Professor Charles Silver has been conducting groundbreaking research and writing influential academic articles and books for three decades. Now, he takes on a new writing challenge: social and cultural commentator, looking at the world through a legal lens.
Two of his opinion pieces have recently appeared on Forbes online. The first, “Tarantino Is Right: The Police Need To Join The Conversation On Violence,” examines the testy and often counterproductive response of police groups to public criticism in the wake of accusations of brutality and racially prejudicial tactics. He followed that with “Texas Abortion Case Isn’t About Abortion, But The Rule Of Law,” laying out clear lines of legal reasoning in the coming Supreme Court case Whole Woman’s Health v. Cole.
In addition, Professor Silver has penned two opinions for major Texas newspapers. With fellow Texas Law Professor Lynn Baker, he co-authored, for the Austin American-Statesman, “Improving Market Integrity By Standardizing Attorneys’ Fees,” calling on federal judges to heed the guidelines of the Private Securities Litigation Reform Act, enacted by Congress in 1995. And “Gov. Abbott, Try Increasing Liberty Under Your Own Dome First” appeared just yesterday in the Dallas Morning News. In it, Silver counters Gov. Abbott’s nine proposed amendments to the U.S. Constitution with nine suggestions of his own for increasing liberty for all Texans, none of which would require federal action.

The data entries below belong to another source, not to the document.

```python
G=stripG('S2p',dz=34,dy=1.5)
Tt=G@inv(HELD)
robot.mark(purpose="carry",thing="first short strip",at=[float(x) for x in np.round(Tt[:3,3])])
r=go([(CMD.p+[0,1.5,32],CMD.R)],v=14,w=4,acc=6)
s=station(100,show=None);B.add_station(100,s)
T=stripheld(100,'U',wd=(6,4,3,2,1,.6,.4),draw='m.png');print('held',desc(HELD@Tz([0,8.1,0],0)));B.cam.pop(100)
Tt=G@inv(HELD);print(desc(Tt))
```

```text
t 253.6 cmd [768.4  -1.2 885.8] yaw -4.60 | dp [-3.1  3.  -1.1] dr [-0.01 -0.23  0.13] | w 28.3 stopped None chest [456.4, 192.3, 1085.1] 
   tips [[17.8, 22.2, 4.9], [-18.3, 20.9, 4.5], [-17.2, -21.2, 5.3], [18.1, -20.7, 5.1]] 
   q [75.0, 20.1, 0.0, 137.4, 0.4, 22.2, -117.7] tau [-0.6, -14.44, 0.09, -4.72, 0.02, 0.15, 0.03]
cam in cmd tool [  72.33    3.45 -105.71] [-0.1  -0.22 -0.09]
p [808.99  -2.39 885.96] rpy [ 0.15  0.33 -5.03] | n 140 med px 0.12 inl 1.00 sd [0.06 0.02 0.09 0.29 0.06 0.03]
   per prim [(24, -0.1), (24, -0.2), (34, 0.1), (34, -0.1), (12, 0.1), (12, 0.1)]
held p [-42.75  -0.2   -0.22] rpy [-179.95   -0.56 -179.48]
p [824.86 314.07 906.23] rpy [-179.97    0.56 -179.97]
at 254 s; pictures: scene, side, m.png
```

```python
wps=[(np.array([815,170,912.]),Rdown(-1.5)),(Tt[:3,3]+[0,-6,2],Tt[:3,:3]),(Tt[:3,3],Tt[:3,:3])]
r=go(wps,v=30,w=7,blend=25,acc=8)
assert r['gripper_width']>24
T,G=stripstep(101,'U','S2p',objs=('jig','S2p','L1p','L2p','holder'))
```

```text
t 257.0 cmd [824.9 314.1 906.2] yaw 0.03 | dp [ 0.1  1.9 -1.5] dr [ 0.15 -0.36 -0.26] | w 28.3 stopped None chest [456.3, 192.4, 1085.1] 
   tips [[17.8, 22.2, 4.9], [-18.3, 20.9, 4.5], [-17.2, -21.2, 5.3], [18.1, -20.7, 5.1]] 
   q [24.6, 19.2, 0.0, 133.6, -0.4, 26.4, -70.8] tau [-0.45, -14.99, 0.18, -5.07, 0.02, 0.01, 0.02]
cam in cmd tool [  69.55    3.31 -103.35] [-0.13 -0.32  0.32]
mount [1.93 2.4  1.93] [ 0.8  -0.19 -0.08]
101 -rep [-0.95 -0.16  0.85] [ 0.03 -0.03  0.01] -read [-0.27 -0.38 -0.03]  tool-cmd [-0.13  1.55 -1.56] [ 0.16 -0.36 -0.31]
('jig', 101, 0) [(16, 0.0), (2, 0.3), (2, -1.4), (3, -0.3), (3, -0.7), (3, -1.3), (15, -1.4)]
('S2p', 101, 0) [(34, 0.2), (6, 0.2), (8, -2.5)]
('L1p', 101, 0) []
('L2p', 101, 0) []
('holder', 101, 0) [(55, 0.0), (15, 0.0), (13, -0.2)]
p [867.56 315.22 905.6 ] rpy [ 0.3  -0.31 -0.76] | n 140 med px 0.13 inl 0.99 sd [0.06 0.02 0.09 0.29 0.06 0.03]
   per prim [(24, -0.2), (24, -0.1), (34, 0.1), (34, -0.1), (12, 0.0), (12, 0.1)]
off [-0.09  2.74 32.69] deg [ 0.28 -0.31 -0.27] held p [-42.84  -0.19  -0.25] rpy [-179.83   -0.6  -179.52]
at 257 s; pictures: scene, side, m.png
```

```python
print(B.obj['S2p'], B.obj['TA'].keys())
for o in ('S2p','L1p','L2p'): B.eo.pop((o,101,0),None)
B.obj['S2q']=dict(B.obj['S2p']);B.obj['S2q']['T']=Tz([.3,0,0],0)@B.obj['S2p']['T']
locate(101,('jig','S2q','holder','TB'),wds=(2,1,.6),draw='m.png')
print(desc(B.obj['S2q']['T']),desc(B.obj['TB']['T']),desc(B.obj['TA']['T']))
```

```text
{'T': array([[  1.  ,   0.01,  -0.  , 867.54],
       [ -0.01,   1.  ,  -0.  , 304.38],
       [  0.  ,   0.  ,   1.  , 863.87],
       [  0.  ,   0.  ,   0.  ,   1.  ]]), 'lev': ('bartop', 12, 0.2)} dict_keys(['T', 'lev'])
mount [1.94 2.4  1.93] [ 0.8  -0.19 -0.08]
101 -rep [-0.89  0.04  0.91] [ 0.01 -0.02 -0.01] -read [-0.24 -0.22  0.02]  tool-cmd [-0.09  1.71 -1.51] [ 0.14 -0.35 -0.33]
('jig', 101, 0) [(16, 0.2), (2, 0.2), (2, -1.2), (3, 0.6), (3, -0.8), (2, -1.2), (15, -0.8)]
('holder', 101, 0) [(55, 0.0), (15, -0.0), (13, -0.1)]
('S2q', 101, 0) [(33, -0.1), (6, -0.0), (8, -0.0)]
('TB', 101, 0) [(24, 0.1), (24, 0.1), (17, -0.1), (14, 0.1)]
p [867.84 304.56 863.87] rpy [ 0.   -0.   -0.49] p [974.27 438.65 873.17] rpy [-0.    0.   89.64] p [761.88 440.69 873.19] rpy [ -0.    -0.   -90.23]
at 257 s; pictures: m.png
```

Both articles appeared in Houston and San Antonio papers, in addition to Austin and Dallas.
Opinion writing isn’t slowing down the always-prolific Silver’s pace: he and Lynn Baker, along with St. John’s Universiy Law School Professor Michael Perino, published a major article in October’s Columbia Law Review, “Is The Price Right? An Empirical Study of Fee-Setting in Securities Class Actions,” and he just filed an amicus brief in Laffitte v. Half, a case now before the California Supreme Court.
When he isn’t writing and teaching, Silver co-directs (with Baker) the Center on Lawyers, Civil Justice, and Media, which “encourages the creation and broad dissemination of rigorous empirical studies of civil litigation and related subjects.”